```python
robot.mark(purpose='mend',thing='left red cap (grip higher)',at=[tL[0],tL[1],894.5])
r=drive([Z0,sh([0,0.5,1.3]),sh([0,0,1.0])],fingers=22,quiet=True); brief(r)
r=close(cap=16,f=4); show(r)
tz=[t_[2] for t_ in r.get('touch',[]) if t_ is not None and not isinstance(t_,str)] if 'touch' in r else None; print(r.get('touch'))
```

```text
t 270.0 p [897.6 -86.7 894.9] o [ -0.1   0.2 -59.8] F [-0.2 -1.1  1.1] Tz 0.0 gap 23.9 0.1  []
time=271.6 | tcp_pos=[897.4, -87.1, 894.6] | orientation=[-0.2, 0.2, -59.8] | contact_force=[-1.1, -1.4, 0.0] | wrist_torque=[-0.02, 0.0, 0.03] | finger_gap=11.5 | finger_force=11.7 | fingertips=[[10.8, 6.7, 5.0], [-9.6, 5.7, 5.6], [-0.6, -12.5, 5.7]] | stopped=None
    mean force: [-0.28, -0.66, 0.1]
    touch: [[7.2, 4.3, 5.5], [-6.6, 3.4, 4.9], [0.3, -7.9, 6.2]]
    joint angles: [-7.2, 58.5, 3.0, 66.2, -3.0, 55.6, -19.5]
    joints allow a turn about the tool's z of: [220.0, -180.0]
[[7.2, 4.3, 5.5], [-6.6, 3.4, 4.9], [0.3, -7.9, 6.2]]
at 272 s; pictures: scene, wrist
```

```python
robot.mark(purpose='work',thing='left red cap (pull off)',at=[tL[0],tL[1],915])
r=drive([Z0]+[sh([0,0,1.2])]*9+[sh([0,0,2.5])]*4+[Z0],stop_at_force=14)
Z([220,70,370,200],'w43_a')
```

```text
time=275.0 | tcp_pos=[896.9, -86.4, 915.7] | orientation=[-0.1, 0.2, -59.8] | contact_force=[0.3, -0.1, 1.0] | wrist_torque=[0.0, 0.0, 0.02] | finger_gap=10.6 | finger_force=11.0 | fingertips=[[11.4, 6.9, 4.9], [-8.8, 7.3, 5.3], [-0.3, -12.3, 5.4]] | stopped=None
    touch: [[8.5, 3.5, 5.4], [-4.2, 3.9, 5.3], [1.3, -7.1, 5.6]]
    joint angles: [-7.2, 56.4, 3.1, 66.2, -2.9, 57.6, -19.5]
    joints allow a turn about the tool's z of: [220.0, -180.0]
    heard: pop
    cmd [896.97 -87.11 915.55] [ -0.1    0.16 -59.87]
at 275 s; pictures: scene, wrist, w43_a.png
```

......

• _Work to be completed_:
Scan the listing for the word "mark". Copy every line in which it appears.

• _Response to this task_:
robot.mark(purpose='mend',thing='left red cap (grip higher)',at=[tL[0],tL[1],894.5])
robot.mark(purpose='work',thing='left red cap (pull off)',at=[tL[0],tL[1],915])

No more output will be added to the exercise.